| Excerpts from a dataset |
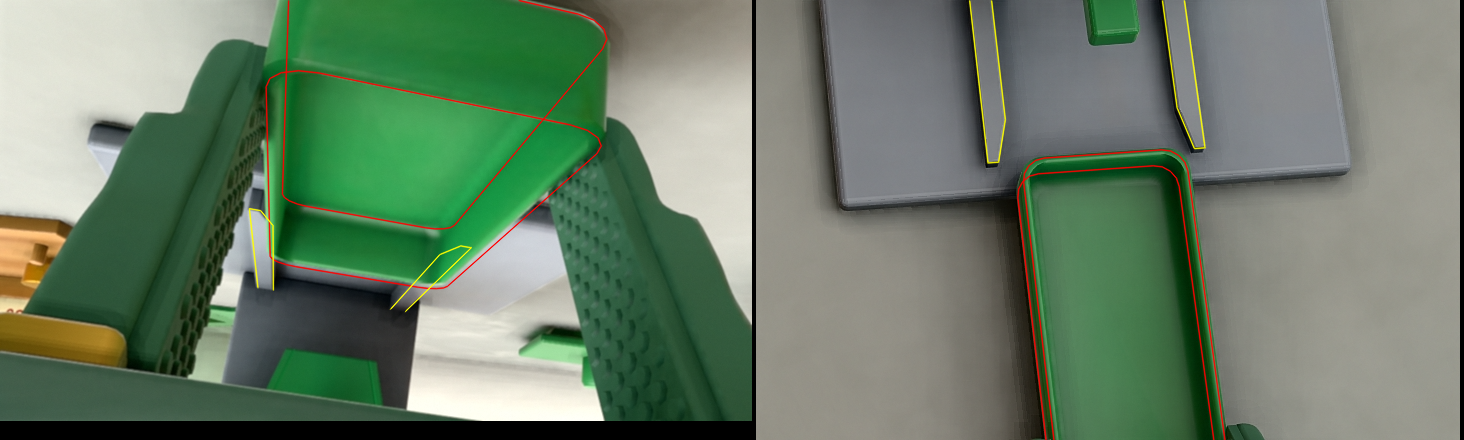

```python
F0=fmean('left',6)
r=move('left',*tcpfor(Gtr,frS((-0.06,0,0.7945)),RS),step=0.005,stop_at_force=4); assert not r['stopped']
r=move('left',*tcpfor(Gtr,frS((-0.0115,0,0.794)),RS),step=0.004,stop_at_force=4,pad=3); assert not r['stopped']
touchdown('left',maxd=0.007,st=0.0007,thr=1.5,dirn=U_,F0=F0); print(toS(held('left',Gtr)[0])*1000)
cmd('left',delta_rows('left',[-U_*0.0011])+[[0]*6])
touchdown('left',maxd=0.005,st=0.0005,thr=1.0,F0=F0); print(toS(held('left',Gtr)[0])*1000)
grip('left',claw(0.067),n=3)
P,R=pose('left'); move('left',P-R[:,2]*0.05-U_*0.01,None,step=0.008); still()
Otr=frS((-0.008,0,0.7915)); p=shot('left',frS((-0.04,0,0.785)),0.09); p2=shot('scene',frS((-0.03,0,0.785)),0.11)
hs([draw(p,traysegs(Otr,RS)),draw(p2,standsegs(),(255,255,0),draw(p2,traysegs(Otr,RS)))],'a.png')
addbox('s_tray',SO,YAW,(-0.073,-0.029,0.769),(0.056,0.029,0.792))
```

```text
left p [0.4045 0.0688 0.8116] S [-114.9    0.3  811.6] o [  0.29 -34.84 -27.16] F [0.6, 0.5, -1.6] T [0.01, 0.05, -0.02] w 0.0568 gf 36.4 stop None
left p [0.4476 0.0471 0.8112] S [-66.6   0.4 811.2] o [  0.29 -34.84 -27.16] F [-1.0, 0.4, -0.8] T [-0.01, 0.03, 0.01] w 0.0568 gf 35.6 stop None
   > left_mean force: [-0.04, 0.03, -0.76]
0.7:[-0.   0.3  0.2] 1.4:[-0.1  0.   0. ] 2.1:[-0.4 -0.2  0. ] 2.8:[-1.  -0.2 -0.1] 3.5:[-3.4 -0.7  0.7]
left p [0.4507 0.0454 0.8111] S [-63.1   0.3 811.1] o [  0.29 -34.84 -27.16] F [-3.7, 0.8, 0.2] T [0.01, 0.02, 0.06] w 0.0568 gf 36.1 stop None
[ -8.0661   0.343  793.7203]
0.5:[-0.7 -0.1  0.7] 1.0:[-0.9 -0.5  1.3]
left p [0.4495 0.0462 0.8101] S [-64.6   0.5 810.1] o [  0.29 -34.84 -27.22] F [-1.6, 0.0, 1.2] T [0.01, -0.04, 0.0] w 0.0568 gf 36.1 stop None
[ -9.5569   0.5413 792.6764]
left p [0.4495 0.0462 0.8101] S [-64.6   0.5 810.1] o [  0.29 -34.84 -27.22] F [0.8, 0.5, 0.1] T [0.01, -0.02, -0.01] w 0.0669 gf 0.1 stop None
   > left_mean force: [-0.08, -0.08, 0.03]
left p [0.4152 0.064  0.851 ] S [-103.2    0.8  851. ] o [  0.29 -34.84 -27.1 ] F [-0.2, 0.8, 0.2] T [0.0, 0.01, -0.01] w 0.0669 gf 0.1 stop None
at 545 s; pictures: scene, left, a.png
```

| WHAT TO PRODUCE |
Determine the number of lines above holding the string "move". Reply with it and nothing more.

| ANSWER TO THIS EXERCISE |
3